How many unpaired electrons are in Sm where z= 62 write the electrons configuration of +3 ion
In a neutral Sm atom (Z = 62), the electron configuration is:
1s^2 2s^2 2p^6 3s^2 3p^6 4s^2 3d^10 4p^6 5s^2 4d^10 5p^6 6s^2 4f^6 5d^0 6p^0
To determine the number of unpaired electrons, we need to consider the last electron added, which is the 4f^6 electron. The 4f sublevel can hold a maximum of 14 electrons, so there are 8 electrons already paired up in the 4f orbital.

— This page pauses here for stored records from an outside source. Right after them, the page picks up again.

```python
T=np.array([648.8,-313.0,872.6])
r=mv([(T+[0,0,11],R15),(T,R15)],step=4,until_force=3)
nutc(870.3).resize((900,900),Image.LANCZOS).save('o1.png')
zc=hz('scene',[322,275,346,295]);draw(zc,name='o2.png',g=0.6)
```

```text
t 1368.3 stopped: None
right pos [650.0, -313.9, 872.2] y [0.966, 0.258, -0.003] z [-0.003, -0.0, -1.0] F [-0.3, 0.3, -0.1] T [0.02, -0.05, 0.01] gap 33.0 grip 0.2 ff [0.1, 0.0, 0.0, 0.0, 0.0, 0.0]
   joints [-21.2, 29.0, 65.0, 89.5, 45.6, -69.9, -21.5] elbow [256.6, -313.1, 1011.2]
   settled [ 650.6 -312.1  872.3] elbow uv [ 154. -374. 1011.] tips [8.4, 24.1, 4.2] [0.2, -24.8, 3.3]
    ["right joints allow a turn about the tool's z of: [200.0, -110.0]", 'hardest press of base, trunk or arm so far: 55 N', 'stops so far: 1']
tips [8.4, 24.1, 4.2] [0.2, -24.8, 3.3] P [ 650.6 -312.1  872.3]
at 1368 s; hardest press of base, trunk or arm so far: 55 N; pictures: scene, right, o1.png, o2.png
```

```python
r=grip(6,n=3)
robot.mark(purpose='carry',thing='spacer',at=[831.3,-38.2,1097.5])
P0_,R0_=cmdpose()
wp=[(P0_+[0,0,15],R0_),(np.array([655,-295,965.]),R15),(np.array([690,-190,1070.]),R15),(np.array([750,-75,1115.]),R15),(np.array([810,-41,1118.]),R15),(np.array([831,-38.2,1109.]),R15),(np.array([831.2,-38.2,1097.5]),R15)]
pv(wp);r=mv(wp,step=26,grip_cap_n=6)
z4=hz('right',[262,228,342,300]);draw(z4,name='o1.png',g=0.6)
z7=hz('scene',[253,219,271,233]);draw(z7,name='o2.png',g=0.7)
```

Thus, there are 6 unpaired electrons in a neutral Sm atom (Z = 62).
To write the electron configuration of the +3 ion, we remove 3 electrons from the neutral atom. Removing electrons from the outermost (highest energy) shell first, we will remove the 6s^2 electrons and one 4f^6 electron.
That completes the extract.